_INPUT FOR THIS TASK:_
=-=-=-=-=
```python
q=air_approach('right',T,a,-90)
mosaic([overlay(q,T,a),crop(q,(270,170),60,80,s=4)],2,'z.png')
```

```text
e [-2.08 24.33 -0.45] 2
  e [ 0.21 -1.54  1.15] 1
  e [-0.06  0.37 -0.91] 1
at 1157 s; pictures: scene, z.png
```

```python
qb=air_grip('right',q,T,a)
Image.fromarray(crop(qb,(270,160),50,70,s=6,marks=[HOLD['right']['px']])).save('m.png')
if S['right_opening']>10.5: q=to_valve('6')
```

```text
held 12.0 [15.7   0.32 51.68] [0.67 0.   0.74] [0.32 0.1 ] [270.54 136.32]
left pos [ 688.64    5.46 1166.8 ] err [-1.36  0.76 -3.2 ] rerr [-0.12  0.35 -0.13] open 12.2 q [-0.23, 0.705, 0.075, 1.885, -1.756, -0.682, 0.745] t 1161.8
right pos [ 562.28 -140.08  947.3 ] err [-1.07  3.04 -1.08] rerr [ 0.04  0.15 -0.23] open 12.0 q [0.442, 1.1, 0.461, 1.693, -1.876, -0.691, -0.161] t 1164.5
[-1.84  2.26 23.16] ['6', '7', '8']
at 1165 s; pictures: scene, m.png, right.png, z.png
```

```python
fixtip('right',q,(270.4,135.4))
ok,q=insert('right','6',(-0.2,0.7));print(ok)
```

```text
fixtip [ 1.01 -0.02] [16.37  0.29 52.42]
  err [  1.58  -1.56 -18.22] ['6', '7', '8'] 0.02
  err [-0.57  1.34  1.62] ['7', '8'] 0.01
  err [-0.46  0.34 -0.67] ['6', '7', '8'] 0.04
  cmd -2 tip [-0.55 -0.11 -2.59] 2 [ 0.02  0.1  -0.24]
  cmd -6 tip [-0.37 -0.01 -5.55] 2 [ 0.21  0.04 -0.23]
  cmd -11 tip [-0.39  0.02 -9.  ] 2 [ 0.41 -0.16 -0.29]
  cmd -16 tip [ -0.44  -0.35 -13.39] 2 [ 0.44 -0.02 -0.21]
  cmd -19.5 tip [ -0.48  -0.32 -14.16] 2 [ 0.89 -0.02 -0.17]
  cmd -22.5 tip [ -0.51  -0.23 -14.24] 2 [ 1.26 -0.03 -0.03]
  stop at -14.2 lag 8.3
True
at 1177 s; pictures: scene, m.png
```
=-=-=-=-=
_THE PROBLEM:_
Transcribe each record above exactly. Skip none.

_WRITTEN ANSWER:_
```python
q=air_approach('right',T,a,-90)
mosaic([overlay(q,T,a),crop(q,(270,170),60,80,s=4)],2,'z.png')
```

```text
e [-2.08 24.33 -0.45] 2
  e [ 0.21 -1.54  1.15] 1
  e [-0.06  0.37 -0.91] 1
at 1157 s; pictures: scene, z.png
```

```python
qb=air_grip('right',q,T,a)
Image.fromarray(crop(qb,(270,160),50,70,s=6,marks=[HOLD['right']['px']])).save('m.png')
if S['right_opening']>10.5: q=to_valve('6')
```

```text
held 12.0 [15.7   0.32 51.68] [0.67 0.   0.74] [0.32 0.1 ] [270.54 136.32]
left pos [ 688.64    5.46 1166.8 ] err [-1.36  0.76 -3.2 ] rerr [-0.12  0.35 -0.13] open 12.2 q [-0.23, 0.705, 0.075, 1.885, -1.756, -0.682, 0.745] t 1161.8
right pos [ 562.28 -140.08  947.3 ] err [-1.07  3.04 -1.08] rerr [ 0.04  0.15 -0.23] open 12.0 q [0.442, 1.1, 0.461, 1.693, -1.876, -0.691, -0.161] t 1164.5
[-1.84  2.26 23.16] ['6', '7', '8']
at 1165 s; pictures: scene, m.png, right.png, z.png
```

```python
fixtip('right',q,(270.4,135.4))
ok,q=insert('right','6',(-0.2,0.7));print(ok)
```

```text
fixtip [ 1.01 -0.02] [16.37  0.29 52.42]
  err [  1.58  -1.56 -18.22] ['6', '7', '8'] 0.02
  err [-0.57  1.34  1.62] ['7', '8'] 0.01
  err [-0.46  0.34 -0.67] ['6', '7', '8'] 0.04
  cmd -2 tip [-0.55 -0.11 -2.59] 2 [ 0.02  0.1  -0.24]
  cmd -6 tip [-0.37 -0.01 -5.55] 2 [ 0.21  0.04 -0.23]
  cmd -11 tip [-0.39  0.02 -9.  ] 2 [ 0.41 -0.16 -0.29]
  cmd -16 tip [ -0.44  -0.35 -13.39] 2 [ 0.44 -0.02 -0.21]
  cmd -19.5 tip [ -0.48  -0.32 -14.16] 2 [ 0.89 -0.02 -0.17]
  cmd -22.5 tip [ -0.51  -0.23 -14.24] 2 [ 1.26 -0.03 -0.03]
  stop at -14.2 lag 8.3
True
at 1177 s; pictures: scene, m.png
```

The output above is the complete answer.